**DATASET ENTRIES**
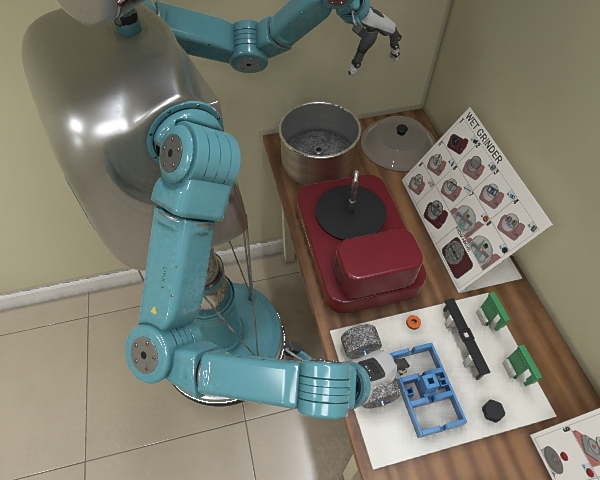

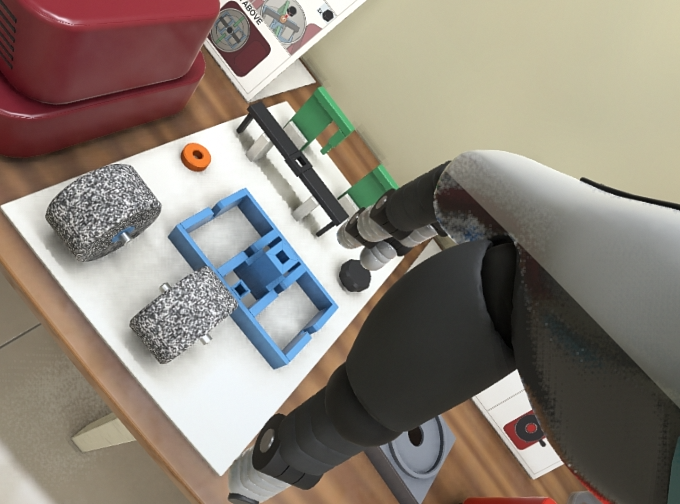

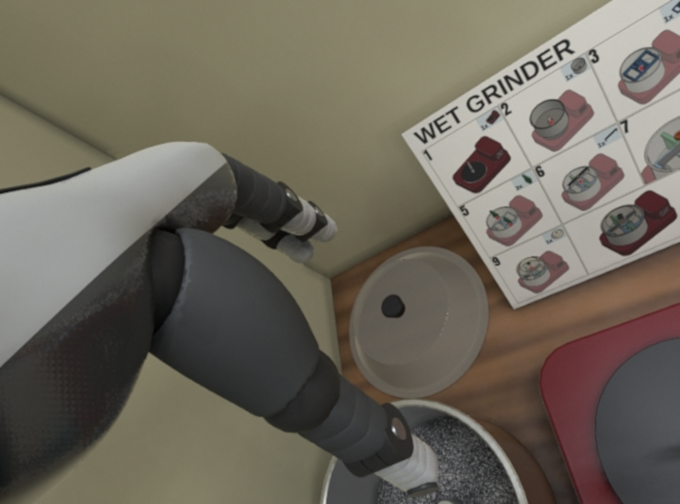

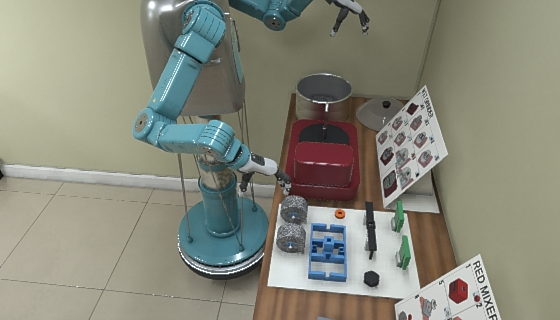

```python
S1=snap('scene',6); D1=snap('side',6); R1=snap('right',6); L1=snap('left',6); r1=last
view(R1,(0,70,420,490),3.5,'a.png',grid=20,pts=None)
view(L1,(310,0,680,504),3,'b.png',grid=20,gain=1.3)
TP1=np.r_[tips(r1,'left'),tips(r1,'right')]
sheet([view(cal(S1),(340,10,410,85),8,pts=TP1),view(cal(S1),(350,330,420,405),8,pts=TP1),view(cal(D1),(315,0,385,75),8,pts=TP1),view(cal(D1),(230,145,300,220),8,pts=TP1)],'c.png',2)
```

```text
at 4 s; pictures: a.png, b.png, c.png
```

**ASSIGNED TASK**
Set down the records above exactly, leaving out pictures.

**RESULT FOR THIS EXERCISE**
```python
S1=snap('scene',6); D1=snap('side',6); R1=snap('right',6); L1=snap('left',6); r1=last
view(R1,(0,70,420,490),3.5,'a.png',grid=20,pts=None)
view(L1,(310,0,680,504),3,'b.png',grid=20,gain=1.3)
TP1=np.r_[tips(r1,'left'),tips(r1,'right')]
sheet([view(cal(S1),(340,10,410,85),8,pts=TP1),view(cal(S1),(350,330,420,405),8,pts=TP1),view(cal(D1),(315,0,385,75),8,pts=TP1),view(cal(D1),(230,145,300,220),8,pts=TP1)],'c.png',2)
```

```text
at 4 s; pictures: a.png, b.png, c.png
```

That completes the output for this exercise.